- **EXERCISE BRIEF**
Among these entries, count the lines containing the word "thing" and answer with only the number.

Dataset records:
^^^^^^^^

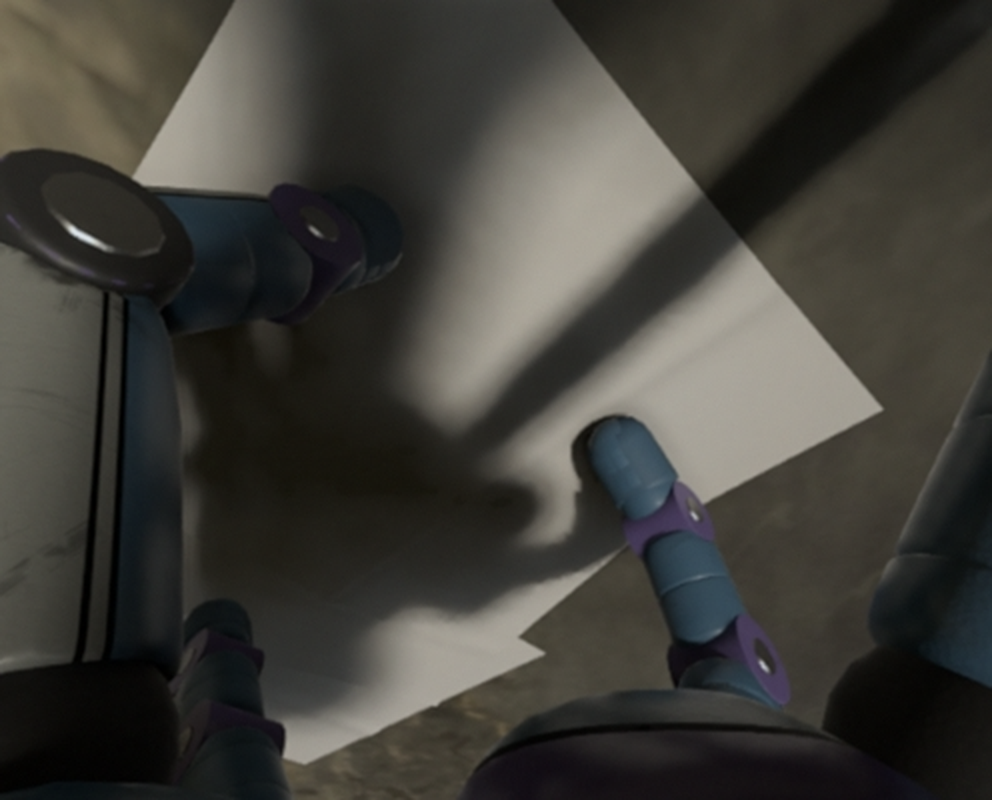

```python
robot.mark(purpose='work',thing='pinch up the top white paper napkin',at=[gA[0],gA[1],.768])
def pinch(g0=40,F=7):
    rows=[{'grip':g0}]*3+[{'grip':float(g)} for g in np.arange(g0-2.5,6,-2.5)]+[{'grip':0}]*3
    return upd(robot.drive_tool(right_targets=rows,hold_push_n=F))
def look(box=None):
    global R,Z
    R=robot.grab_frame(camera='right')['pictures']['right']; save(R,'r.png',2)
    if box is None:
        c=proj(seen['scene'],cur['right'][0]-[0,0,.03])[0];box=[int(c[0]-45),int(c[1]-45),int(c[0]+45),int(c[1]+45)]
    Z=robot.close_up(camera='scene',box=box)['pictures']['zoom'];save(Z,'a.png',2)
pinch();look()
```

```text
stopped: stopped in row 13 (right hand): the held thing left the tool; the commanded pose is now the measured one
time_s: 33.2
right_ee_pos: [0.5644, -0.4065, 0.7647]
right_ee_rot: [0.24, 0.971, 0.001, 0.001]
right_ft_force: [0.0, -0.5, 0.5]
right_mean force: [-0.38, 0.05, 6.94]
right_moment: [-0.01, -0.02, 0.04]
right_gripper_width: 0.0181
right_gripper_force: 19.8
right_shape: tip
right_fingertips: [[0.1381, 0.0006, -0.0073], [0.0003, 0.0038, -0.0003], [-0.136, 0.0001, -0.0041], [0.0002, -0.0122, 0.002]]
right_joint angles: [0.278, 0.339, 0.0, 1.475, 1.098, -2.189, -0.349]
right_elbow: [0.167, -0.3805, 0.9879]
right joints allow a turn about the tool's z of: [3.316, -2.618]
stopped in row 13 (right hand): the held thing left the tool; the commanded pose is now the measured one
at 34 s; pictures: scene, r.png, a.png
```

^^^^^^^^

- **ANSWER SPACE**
3